Parts of Afghanistan
were conquered by Arab armies by the end of the 8th century but in eastern region
Buddhism may have lingered for another 300
years. Arab sources speak of Bamiyan
being “converted” at least three times: in
754-75; again in 775-85; Then in 870. An Arab strongman captured the city
and sent as loot “fifty idols of gold
and silver” to Baghdad, suggesting that
the monasteries were not surviving but thriving at that date. Even in an
inscription dated 1078 a local official was able to describe himself as a “monastery
keeper”. What finished off Bamiyan’s
Buddhism was the Mongol invasion of 1221 which left not just the city and the
monasteries but the whole region devastated.
The Taliban were
not the first people to try to destroy the Buddhas, Islamic iconoclasts
had been hacking away at them for
centuries. The Emperor Aurangzeb ordered cannons to blast the statues as did a
later Persian king in the 18th century. Both attempts damaged but
did not destroy the statues.
In 1847 the then king of Afghanistan succeeded in having the faces cut
off. Holes were made in the front of the heads and wooden pegs were hammered
into them until finally huge slabs with the facial features on them split off
and crashed to the ground. The only
reason the images were never completely destroyed was that they were simply too
big.
While
I think that the final destruction of the Buddhas of Bamiyan was a tragedy from
a cultural and archaeological point of view, I don’t think it was significant
as far as Buddhism is concerned. I am not a great fan of big Buddhas. I
consider them a waste of resources that could and should be better used for
Dhamma activities.

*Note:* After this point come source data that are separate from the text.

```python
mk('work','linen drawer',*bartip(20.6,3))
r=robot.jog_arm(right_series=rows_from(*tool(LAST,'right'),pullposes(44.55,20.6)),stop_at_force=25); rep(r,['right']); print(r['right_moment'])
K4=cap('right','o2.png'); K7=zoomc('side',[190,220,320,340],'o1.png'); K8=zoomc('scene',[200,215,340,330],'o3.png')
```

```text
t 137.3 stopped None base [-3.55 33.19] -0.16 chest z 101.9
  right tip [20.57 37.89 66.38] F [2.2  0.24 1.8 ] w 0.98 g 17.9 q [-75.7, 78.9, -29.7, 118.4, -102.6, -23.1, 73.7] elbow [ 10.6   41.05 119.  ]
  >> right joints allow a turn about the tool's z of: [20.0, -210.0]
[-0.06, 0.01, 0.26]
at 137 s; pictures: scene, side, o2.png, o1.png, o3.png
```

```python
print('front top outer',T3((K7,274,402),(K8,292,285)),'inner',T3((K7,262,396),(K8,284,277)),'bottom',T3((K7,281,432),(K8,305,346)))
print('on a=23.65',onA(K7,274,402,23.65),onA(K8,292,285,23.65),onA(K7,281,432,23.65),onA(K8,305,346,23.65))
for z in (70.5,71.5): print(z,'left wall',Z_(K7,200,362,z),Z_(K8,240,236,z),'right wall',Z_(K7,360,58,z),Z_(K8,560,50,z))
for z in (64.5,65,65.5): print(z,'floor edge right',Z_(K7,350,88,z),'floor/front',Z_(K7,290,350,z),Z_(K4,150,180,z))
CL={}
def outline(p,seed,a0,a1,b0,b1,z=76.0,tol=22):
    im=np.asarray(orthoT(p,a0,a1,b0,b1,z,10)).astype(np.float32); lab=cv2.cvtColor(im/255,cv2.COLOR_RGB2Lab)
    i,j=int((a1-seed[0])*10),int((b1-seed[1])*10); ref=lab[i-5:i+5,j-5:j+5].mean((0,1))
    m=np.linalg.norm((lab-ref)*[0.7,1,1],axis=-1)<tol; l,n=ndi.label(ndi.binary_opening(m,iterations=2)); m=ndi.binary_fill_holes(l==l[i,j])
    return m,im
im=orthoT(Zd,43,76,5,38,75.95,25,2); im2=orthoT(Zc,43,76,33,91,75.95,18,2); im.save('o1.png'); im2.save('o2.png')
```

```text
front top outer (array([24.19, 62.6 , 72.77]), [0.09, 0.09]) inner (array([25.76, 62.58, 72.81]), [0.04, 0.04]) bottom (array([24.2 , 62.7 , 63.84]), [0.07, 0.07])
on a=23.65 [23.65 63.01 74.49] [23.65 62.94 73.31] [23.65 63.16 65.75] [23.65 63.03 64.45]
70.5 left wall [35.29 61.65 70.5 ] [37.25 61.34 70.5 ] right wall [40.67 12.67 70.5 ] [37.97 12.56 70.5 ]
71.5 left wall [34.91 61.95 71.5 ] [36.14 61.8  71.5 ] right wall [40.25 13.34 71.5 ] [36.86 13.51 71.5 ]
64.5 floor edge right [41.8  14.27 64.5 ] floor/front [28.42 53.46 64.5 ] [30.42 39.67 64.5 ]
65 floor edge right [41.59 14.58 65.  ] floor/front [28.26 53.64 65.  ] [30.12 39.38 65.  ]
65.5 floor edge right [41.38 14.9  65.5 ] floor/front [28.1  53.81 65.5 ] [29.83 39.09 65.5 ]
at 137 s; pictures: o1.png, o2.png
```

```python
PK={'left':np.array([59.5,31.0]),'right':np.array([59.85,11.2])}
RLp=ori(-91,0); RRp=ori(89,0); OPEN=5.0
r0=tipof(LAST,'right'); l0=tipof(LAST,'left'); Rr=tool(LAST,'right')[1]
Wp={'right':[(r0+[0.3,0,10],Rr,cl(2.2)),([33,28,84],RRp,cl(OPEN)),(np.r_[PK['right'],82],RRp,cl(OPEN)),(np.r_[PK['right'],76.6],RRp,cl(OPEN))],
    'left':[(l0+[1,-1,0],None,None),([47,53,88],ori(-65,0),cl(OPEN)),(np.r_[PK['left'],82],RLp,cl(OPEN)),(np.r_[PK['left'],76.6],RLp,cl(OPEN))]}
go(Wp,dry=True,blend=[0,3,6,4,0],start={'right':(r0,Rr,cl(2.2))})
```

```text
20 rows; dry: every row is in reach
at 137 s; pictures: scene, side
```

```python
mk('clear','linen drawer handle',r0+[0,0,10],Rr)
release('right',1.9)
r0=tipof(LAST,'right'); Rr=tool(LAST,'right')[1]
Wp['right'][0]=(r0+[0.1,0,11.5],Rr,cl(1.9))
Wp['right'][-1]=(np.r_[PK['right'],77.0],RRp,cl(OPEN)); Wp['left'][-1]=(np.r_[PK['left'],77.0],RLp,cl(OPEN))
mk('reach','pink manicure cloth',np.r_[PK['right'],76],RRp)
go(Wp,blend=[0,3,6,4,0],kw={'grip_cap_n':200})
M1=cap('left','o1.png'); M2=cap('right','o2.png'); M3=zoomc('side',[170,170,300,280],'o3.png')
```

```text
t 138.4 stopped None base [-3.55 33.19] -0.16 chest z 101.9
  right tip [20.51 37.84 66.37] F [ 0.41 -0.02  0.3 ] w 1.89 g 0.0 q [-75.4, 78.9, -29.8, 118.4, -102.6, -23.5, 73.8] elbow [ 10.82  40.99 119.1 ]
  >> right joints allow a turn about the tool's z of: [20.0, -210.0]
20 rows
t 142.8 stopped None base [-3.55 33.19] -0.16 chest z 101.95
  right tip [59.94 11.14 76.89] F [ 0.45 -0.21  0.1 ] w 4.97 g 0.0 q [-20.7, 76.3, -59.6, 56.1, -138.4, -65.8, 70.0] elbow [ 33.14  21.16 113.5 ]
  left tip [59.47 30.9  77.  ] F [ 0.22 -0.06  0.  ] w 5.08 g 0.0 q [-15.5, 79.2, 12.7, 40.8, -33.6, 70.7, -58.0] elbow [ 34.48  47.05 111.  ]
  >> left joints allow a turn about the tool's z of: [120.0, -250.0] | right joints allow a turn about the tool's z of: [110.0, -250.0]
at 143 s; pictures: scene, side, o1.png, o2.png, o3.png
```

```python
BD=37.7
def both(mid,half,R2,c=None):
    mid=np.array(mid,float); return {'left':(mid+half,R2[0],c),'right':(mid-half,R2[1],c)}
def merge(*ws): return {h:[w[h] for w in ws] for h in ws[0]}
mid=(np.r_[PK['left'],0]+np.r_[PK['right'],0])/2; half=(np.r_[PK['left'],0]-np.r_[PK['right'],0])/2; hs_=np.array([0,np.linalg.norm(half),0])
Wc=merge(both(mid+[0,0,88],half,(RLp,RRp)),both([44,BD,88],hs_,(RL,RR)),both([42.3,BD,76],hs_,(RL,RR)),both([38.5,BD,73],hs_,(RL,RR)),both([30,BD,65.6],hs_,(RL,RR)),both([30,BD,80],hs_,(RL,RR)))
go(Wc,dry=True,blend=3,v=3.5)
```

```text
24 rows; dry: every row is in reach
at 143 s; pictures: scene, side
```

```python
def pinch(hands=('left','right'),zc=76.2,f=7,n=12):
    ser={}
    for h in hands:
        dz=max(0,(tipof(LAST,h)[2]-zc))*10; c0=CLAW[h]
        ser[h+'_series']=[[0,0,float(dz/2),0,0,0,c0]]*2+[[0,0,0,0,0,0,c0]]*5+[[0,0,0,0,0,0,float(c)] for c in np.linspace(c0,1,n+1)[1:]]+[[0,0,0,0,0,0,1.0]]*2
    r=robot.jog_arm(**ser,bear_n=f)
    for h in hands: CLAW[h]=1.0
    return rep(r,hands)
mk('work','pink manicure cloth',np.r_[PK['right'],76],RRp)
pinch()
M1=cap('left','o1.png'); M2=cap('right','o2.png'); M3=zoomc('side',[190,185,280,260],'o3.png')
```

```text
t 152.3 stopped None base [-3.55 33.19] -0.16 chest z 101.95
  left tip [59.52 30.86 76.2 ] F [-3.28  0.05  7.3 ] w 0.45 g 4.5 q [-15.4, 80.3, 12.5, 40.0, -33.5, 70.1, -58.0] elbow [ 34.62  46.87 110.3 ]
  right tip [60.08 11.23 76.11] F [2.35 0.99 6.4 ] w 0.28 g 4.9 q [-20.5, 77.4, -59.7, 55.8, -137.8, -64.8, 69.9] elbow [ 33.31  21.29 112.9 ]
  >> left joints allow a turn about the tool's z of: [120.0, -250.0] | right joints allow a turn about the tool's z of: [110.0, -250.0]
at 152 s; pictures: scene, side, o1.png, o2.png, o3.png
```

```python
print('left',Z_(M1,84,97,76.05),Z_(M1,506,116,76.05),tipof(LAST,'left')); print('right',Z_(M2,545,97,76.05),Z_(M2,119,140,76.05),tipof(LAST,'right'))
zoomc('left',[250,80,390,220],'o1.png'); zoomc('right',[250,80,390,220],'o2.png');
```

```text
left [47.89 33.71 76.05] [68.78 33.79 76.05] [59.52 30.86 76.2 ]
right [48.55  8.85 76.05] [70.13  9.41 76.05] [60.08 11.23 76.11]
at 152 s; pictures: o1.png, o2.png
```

Grandiose monuments are no substitute for projects to
clarify and promote the Dhamma.
1 comment:
Hi Bhante.
This is a great blog about the Buddhas of Bamiyan valley. About as much information as I have seen anywhere else for sure. Amazing how these monuments became a kind of ongoing manifestation of negativity as they gradually succumbed to their fate. How is it that the manifestations of human perfection, became a macabre expression of the worst of humanity? A rhetorical question of course. Their final destruction in February, 2001 seemed to be a deliberate piece of theatre for a global audience. To my mind the whole finale was designed to taunt those who called for their preservation, perhaps even an intended harbinger of the WTC destruction later that year. Osama Bin Laden's coteri including Mullah Omar were aware of OBL's intention for the WTC. When people uninformed about "all things Buddhist" ask me (occasionally) what a Buddha statue or image represents, I tell them that IMHO, the Buddha statue is a representation of them, or more particularly a representation of the viewer, perfected, rather than only a commemoration of the one who became the historical founder of Buddhism. Of course it is this too. But when I suggest the reflective quality of the image, in my experience this becomes surprisingly meaningful to the viewer, a kind of Zen moment if you will. To me a little part of us all, died when the the Bamiyan Buddhas were turned to dust. I would like to say, finally, that when I determined to become a Buddhist, way back in 1984, I made preparation in my bedroom to do a mini Puja. I had nearly all the necessary requisites, incense, candles, flowers and I memorized the five precepts, the three refuges and the homage. What I lacked was a Buddha rupa/statue and so, lacking the resources to procure a Buddha statue, I used a photocopied page from a recent Sri Lanka News which had an interesting article on Buddhism and imbedded in the text was a grainy B&W image of the Buddha image from the Maha Bodhi temple in India. I still have this photocopied image in my meditation space to this day. Thus I was able to precept myself as a Buddhist. Thanks again Bhante for your informative Blog.